Mehr als nur Server: Strato bietet Systeme für Cloud-Computing an

Mit VLANs und Zugang zu SAN-Systemen will Strato seinen Kunden die Möglichkeit geben, hochverfügbare und lastverteilte Web- und Cloudanwendungen anzubieten. ZDNet zeigt, welche Szenarien sich mit den neuen Produkten realisieren lassen.

Der im November von der Deutschen Telekom übernommene Webhoster Strato hat seine Produktpalette deutlich erweitert. Kunden von dedizierten Servern können ab sofort VLANs, Speicherplatz auf SAN-Storagesystemen und IPv6 buchen.

Damit bietet der Berliner Webhoster erstmals ein Portfolio an, das für den Aufbau missionskritischer Web- und Cloudangebote geeignet ist, die Hochverfügbarkeit garantieren können. Das ist für einen Anbieter von fertig konfektionierten und damit preisgünstigen Serverlösungen durchaus ein Novum.
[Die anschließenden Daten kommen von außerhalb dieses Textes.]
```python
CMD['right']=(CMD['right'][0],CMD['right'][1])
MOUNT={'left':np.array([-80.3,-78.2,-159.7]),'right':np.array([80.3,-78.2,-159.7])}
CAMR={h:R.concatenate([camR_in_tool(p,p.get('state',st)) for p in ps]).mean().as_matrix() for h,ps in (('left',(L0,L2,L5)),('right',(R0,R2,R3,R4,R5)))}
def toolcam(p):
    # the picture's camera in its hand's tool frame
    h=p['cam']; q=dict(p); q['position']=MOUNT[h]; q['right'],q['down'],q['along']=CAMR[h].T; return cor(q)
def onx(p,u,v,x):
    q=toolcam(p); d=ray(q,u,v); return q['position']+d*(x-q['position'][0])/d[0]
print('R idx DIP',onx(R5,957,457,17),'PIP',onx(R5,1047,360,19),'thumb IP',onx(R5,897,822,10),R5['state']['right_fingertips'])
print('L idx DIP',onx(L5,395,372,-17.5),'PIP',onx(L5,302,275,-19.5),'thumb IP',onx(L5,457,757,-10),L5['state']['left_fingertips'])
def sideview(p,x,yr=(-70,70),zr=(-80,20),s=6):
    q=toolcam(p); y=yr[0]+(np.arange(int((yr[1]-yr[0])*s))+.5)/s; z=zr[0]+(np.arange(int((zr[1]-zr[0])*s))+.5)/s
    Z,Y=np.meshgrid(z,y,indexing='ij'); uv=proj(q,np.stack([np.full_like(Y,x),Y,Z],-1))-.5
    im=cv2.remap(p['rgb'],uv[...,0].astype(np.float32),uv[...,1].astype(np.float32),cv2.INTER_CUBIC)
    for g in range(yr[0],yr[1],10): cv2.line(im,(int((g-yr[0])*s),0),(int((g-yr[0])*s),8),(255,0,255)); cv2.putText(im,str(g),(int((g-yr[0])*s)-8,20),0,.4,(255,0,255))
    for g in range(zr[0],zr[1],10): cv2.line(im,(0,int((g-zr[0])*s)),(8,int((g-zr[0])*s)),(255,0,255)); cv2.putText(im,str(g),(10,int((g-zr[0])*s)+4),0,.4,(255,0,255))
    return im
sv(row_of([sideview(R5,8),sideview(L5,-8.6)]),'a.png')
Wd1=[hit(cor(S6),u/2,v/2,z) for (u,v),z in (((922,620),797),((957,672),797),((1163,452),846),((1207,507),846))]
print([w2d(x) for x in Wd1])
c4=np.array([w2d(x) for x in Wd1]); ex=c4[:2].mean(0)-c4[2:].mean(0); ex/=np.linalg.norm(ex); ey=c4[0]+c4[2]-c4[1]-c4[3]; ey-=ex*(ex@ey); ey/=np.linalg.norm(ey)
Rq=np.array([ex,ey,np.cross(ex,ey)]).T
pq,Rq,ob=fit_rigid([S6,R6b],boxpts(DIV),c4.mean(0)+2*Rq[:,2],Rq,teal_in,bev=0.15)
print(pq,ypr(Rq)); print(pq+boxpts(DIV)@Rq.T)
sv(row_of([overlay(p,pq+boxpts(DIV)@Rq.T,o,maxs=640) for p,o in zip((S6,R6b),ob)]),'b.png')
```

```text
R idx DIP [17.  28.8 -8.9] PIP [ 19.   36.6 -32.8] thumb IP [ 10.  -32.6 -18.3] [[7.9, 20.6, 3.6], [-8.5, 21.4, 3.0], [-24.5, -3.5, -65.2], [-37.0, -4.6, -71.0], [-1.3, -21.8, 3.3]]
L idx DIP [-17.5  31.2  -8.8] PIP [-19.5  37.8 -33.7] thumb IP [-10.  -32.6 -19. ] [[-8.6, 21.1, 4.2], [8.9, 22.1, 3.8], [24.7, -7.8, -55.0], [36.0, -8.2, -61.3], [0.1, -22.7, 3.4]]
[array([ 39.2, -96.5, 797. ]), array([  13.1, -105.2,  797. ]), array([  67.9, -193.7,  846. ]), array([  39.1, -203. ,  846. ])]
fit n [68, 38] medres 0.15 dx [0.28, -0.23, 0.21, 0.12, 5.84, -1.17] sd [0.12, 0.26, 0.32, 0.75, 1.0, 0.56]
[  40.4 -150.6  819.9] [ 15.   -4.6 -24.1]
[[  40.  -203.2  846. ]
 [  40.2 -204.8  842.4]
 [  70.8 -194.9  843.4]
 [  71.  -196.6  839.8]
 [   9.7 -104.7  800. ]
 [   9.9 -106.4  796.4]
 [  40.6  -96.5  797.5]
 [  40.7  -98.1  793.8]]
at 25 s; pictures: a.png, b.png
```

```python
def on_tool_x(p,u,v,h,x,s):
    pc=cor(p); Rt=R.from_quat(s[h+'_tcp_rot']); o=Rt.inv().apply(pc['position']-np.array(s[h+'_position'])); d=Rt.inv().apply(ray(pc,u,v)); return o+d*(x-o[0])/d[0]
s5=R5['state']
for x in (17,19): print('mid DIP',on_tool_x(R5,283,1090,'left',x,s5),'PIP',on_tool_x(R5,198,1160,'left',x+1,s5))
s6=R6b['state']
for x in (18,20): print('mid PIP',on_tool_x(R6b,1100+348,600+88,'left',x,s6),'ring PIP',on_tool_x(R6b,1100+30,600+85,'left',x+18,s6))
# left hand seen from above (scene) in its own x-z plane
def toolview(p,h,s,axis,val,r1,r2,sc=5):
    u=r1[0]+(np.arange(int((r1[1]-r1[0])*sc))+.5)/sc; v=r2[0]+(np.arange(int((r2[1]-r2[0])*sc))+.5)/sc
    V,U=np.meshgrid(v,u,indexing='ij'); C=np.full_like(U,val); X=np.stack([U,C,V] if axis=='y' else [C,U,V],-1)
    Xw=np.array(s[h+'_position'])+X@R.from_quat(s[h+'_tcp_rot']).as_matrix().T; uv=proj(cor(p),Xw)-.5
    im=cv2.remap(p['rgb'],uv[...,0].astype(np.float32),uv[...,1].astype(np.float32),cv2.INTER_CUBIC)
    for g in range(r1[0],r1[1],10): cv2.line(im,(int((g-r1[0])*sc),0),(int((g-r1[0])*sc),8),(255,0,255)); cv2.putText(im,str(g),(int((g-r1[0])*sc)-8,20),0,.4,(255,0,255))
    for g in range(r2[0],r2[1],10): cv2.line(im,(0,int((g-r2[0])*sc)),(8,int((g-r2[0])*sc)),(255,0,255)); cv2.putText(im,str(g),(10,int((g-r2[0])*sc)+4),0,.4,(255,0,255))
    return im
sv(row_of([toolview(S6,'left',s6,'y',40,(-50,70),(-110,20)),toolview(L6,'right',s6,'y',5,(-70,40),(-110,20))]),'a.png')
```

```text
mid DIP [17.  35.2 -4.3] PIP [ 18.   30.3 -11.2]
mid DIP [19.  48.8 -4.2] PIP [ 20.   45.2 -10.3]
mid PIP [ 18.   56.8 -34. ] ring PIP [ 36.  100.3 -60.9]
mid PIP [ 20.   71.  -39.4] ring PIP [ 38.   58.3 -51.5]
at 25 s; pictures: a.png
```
Bei dem Angebot „Strato ProNet VLAN“ handelt es sich technisch gesehen nicht um ein VLAN auf der OSI-Schicht 2, sondern um ein privates IP-Teilnetz aus dem Bereich 10.x.y.0/24, in das der Kunde bis zu 254 Server einbuchen kann. Dazu nutzt Strato die zweite Netzwerkkarte, über die jeder dedizierte Strato-Server verfügt.

Die Preise richten sich nach der bestellten Bandbreite. 10 MBit/s kosten 5 Euro pro Monat, 100 MBit/s liegen bei 15 Euro. Für 1 GBit/s verlangt Strato stolze 145 Euro. Hinzu kommt eine Pauschale von 7,50 Euro pro Netz. Da die zweite Netzwerkkarte physisch neu verkabelt wird, muss eine einmalige Setup-Gebühr von 49 Euro bezahlt werden, die in der Einführungsphase jedoch erlassen wird, siehe Bild 1.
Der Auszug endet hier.